Kittredge, George Lyman, 1860-1941

George Lyman Kittredge (February 28, 1860 – July 23, 1941) was a professor of English literature at Harvard University. His scholarly edition of the works of William Shakespeare was influential in the early 20th century. He was also involved in American folklore studies and was instrumental in the formation and management of the Harvard University Press. One of his better-known books concerned witchcraft in England.

Kittredge was born in Boston in 1860. His father, Edward "Kit" Lyman Kittredge, had participated in the California Gold Rush of 1849, been shipwrecked, and had walked 700 miles across the desert before returning to Boston to marry a widow, Mrs. Deborah Lewis Benson, and start a family. Their precocious and bookish son George attended The Roxbury Latin School, which then had about a hundred pupils. George consistently led his class in marks and won a scholarship to Harvard, which he entered in 1878.

As a freshman, George lived at home in Boston and walked to Harvard every day to save money. Kittredge garnered highest honors and joined several clubs, wrote light verse, and won Bowdoin prizes for his essays and translations, including one from English into Attic Greek. He also became a member of the editorial board of the Harvard Advocate, the college literary magazine.

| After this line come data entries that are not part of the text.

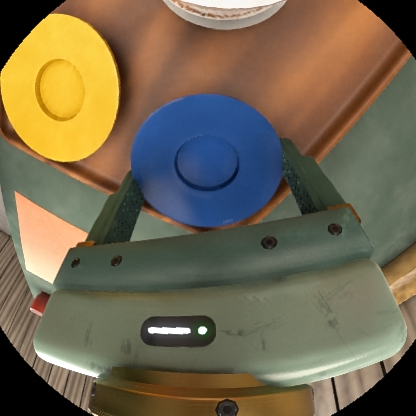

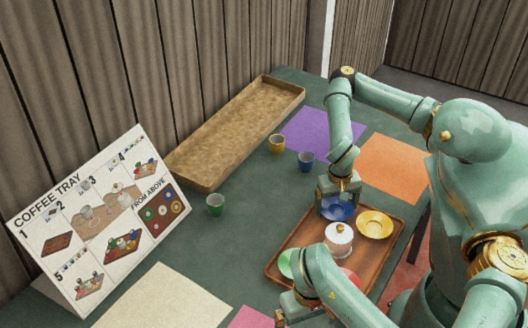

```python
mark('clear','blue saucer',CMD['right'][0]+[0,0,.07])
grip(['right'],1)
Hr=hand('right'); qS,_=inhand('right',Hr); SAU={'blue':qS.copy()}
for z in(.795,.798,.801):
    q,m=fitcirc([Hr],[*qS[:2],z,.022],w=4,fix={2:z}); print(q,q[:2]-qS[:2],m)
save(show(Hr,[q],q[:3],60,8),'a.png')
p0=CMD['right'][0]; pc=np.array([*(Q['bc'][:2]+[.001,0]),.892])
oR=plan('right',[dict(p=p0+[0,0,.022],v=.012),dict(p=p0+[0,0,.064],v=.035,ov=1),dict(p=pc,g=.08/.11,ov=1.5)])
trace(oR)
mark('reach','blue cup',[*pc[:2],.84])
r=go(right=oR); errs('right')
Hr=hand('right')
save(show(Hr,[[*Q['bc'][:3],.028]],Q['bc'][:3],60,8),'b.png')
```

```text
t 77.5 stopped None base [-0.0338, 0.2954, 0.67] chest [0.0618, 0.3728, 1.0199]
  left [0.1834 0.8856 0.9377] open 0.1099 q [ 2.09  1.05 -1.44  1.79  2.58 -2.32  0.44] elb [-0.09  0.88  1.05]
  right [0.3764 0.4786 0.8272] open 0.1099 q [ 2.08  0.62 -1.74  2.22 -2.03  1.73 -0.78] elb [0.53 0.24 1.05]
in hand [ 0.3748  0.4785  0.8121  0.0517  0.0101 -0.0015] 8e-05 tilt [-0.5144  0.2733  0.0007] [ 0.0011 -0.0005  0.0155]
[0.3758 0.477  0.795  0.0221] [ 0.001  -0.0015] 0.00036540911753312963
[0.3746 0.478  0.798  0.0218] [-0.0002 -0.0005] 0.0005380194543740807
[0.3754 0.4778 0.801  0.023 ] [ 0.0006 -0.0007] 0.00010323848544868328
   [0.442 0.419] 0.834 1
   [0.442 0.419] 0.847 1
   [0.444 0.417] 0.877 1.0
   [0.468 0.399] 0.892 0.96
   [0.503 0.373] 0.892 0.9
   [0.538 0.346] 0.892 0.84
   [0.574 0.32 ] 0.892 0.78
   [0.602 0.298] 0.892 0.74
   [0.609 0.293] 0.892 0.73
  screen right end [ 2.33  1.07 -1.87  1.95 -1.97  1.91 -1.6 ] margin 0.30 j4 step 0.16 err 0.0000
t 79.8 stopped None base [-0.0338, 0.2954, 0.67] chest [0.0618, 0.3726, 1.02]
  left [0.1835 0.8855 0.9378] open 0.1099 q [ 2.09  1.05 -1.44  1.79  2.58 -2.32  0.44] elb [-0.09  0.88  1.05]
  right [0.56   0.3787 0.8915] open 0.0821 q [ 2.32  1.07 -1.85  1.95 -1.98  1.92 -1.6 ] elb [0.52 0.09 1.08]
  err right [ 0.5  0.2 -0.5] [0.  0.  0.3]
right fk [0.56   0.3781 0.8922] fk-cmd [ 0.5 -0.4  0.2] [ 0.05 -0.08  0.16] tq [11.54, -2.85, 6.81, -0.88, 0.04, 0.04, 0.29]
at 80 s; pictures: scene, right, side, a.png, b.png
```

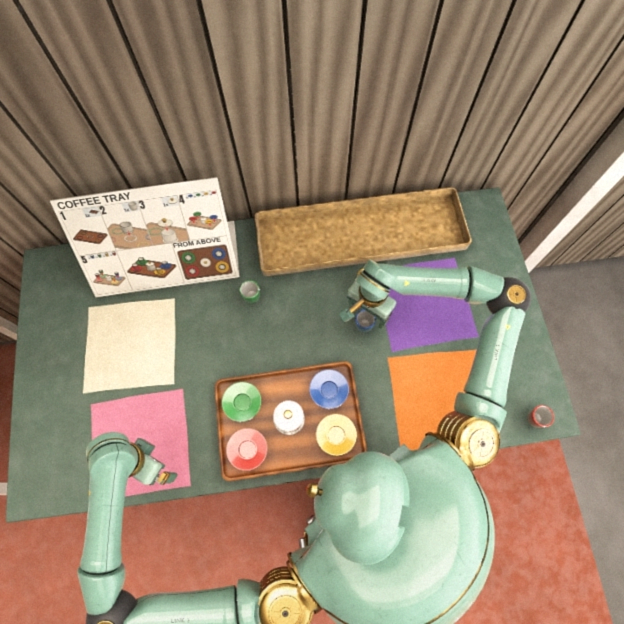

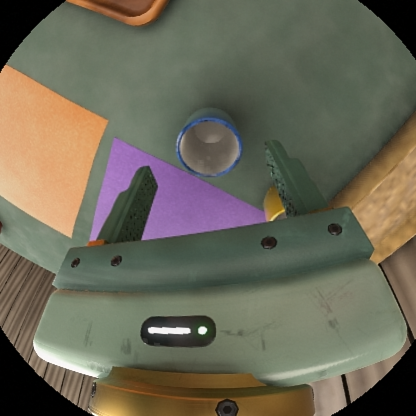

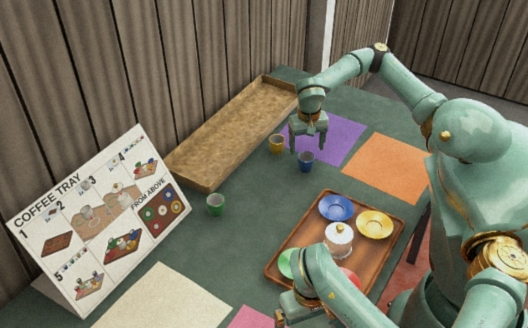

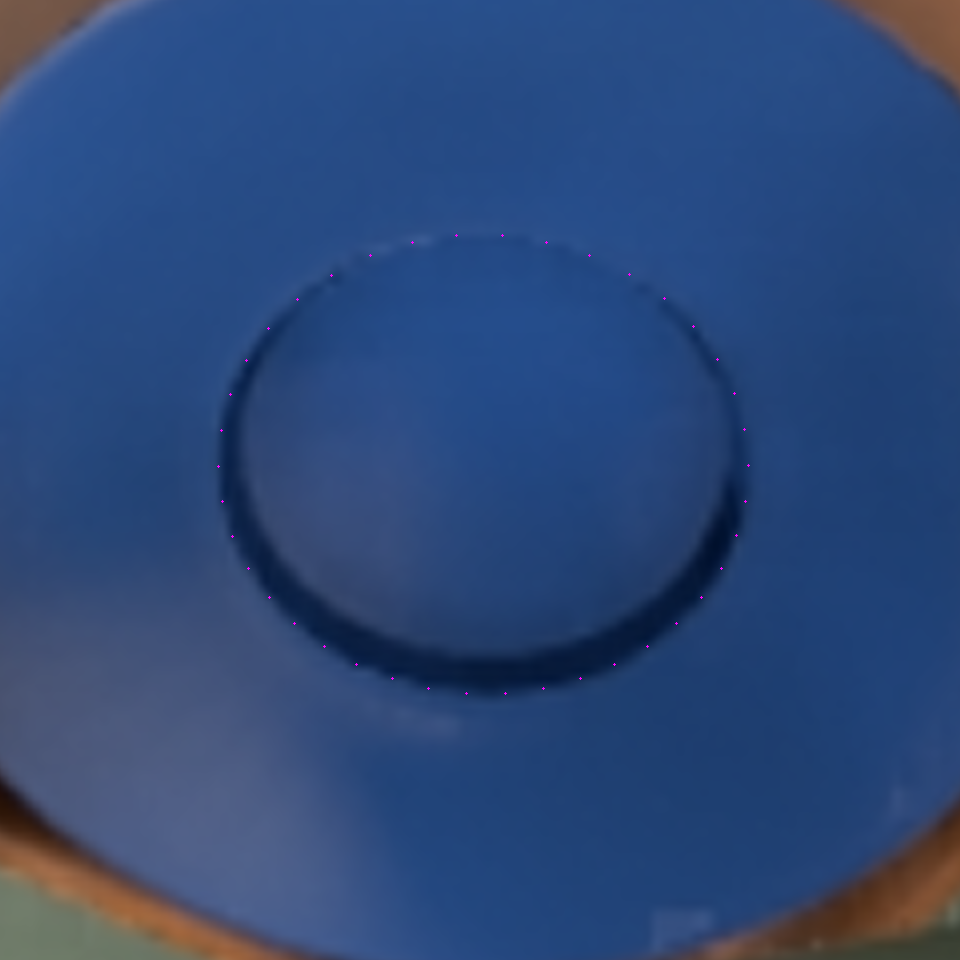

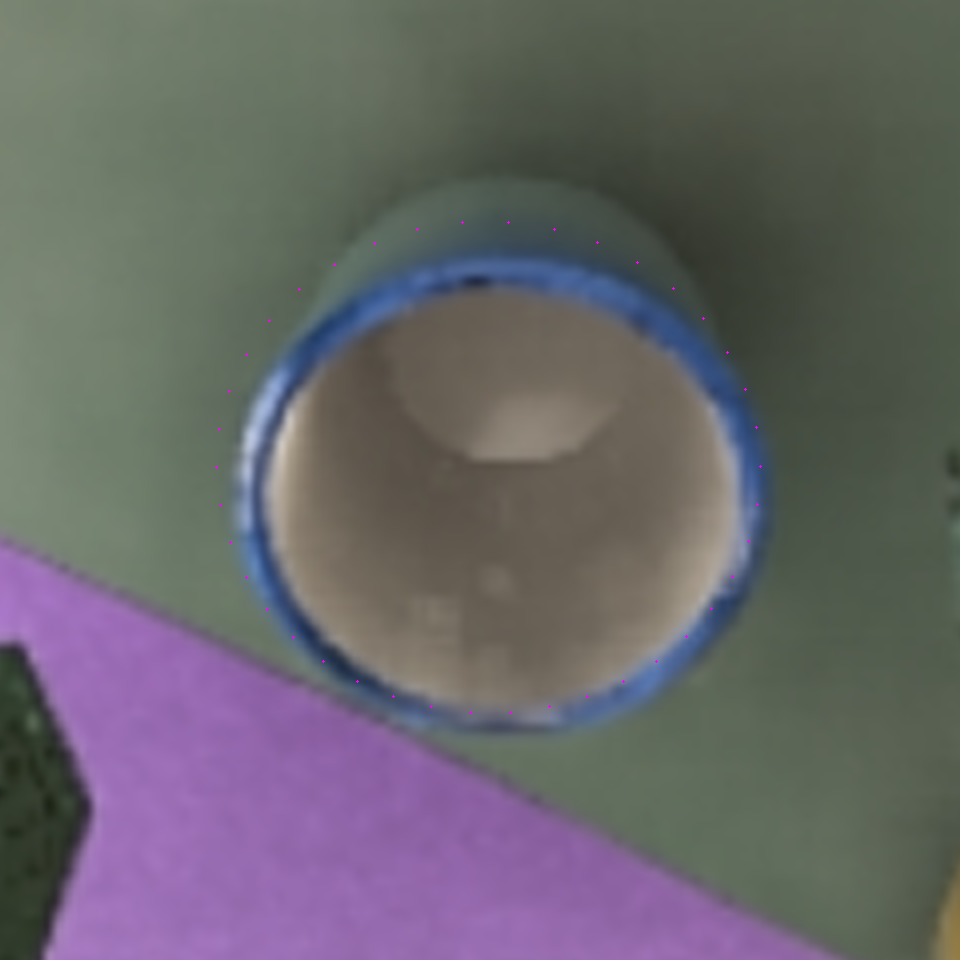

In 1881 Kittredge was the prompter and pronunciation coach in a celebrated undergraduate theatrical performance of Sophocles's Oedipus Rex in the original Greek, attended by Ralph Waldo Emerson, Julia Ward Howe, William Dean Howells, Charles Eliot Norton, Henry Wadsworth Longfellow, and classicist B. L. Gildersleeve of Johns Hopkins University. In 1882, Kittredge was elected Ivy Orator (chosen to deliver a humorous speech) of his graduating class. (Graduating with Kittredge that year was Philadelphian Owen Wister, author of the first Western novel, The Virginian).

Lack of money prevented Kittredge from immediately pursuing graduate studies. From 1883 to 1887 he taught Latin at Phillips Exeter Academy. About six feet tall and, at 140 pounds, slightly built, Kittredge impressed his prep-school students with his exacting standards, sense of humor, and apparent ability to converse fluently in Latin.

In 1886 Kittredge married Frances Eveline Gordon, the daughter of Nathaniel Gordon and Alcina Eveline Sanborn. Her father was a lawyer and philanthropist who had served as president of the New Hampshire Senate and was a deacon in the Second Church (Congregational) of Exeter. The couple honeymooned in Europe, remaining for a year in Germany, which at that time was a mecca of graduate studies and the mother of distinguished philologists and folklorists. Kittredge had already studied German and, although not formally matriculated, attended courses at the universities of Leipzig and Tübingen, in, among other things Old Icelandic. In 1887 he contributed an article for "a learned German periodical" on "A Point In Beowulf." Their children were Francis Gordon (1887–1973), Henry Crocker (1890–1967), and Dora (1893–1974).

Kittredge joined the faculty at Harvard as an instructor in the autumn of 1888. He was soon promoted and in 1896 succeeded Professor Francis James Child as Professor of the Division of Modern Languages (i.e., languages other than Latin or Greek). He and Child had shared the teaching of English 2 (Shakespeare), which Kittredge took over in 1896 on Child's death. Because Child had died without quite finishing his work of ballad scholarship, Child's publishers asked Kittredge to see the project through the press and to supply a short introduction to the five-volume opus. Later, Kittredge helped expand ballad and folklore studies to include American folklore, serving in 1904 as president of the American Folklore Society. Kittredge also took over Child's graduate course in the English and Scottish popular ballad.

English 2, a Shakespeare class for which Kittredge became well known at the university, was a lecture course of about 275 Harvard students. Other courses and subjects which Kittredge taught or co-taught were English 28, a survey course covering Chaucer, the epic, and the ballad; Historical English Grammar, and Anglo-Saxon, a prerequisite for his course in Beowulf. In the German department, Kittredge taught Icelandic, Old Norse, and, for many years, a course in German mythology. His graduate courses included Germanic and Celtic Religions (which he co-taught with F. N. Robinson, a Celticist); English Metrical Romances (including Sir Gawain and the Green Knight and Sir Orfeo); as well as Child's ballad course.

Kittredge's students included Franklin Delano Roosevelt; John A. Lomax, whose lectures and collection of cowboy ballads Kittredge later supported; and the folklorists Robert Winslow Gordon, James Madison Carpenter, William S. Burroughs and Stith Thompson. Kittredge was named Gurney Professor of English at Harvard in 1917. He retired from teaching in 1936 and continued to work on his edition of Shakespeare until his death in 1941, in Barnstable.